SIMULATION, DESIGN, AND ANALYSIS OF AZEOTROPIC DISTILLATION OPERATIONS

The computational tools needed for simulation, design, and analysis of azeotropic distillation operations are described. These tools include simple methods to identify the existence of binary and ternary azeotropes and to classify ternary mixtures as homogeneous or heterogeneous. The tools also include more complex methods to compute the phase diagram (or a heterogeneous liquid boiling surface), predict liquid-vapor phase equilibrium, and/or predict liquid-liquid-vapor phase equilibrium for simulations of batch and continuous distillation column operations.
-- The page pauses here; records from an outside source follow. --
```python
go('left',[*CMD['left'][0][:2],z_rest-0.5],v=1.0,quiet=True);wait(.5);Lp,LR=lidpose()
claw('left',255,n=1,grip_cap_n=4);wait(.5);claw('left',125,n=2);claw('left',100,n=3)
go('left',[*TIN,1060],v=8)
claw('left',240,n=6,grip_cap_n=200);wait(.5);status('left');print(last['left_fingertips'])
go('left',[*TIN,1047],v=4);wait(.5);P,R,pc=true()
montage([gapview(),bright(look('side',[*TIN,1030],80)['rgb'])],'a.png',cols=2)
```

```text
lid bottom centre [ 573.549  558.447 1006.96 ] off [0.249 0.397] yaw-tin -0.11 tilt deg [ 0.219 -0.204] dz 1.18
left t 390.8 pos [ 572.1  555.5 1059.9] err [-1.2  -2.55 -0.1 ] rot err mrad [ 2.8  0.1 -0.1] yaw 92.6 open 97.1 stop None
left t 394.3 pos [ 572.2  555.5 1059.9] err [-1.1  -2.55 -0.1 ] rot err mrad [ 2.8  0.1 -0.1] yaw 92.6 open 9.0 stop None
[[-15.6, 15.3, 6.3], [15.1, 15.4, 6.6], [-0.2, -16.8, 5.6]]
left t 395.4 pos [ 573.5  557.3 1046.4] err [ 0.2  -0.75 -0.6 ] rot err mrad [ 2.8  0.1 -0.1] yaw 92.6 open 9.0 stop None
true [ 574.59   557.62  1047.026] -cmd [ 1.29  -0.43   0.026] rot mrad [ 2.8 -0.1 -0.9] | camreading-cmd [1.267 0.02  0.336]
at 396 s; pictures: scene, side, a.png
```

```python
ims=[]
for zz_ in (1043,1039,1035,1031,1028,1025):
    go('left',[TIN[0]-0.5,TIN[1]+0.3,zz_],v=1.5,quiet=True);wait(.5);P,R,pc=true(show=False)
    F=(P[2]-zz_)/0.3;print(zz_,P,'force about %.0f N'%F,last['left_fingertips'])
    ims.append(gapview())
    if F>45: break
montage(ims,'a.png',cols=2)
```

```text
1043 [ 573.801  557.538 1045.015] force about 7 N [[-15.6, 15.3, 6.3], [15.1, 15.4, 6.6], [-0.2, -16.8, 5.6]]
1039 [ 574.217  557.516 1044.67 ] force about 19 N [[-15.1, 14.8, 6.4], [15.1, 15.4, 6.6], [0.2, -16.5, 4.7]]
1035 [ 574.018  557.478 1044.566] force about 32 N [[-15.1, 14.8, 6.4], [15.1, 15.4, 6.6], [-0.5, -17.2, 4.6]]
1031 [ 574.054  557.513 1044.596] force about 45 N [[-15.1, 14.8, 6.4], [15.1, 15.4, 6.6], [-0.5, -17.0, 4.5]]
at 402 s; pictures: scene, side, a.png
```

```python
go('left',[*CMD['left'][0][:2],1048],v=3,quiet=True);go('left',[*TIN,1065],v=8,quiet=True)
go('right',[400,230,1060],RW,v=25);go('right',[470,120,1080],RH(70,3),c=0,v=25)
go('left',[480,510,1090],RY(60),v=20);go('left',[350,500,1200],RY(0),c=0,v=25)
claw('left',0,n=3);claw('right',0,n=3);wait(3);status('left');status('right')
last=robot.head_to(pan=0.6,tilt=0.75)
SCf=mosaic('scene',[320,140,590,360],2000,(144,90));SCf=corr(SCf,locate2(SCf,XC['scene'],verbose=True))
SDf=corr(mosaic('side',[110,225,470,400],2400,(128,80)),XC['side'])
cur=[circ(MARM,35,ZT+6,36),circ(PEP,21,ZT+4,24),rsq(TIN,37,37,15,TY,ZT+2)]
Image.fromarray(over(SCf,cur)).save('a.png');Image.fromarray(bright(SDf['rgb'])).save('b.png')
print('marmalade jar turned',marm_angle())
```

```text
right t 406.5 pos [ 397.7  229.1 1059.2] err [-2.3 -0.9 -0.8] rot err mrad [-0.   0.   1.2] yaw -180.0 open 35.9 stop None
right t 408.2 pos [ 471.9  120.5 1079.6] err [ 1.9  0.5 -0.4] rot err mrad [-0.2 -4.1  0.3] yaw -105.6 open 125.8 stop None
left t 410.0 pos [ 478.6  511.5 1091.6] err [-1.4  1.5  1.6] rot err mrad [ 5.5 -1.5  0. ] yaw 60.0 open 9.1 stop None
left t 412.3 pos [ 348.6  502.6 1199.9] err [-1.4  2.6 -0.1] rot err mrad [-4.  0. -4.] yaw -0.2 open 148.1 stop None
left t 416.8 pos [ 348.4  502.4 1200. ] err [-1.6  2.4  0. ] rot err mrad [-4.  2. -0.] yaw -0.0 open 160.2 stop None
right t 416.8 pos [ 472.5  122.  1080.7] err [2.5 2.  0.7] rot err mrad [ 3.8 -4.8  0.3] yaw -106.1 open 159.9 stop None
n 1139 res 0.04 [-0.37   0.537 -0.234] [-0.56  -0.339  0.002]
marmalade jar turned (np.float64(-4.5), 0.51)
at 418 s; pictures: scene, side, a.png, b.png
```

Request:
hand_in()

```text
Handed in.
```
Important new features of these tools are the incorporation of a fast and efficient method for test of phase stability in simulation of distillation operations, the ability to handle a large range of mixtures (including mixtures with supercritical compounds), and the ability for computations covering wide ranges of temperature and pressure. On the basis of these tools, simple and consistent design algorithms are developed. The applicability of the design algorithms is verified through process simulation and analysis of the predicted behavior and data from the open literature. Conditions are given for examples illustrating (when and how possible distillation boundaries can be crossed) how multiple steady states can be obtained. Finally, the effect of changes in operating conditions on the dynamic behavior of the azeotropic distillation columns and the sensitivity of design to the prediction of phase equilibria are presented.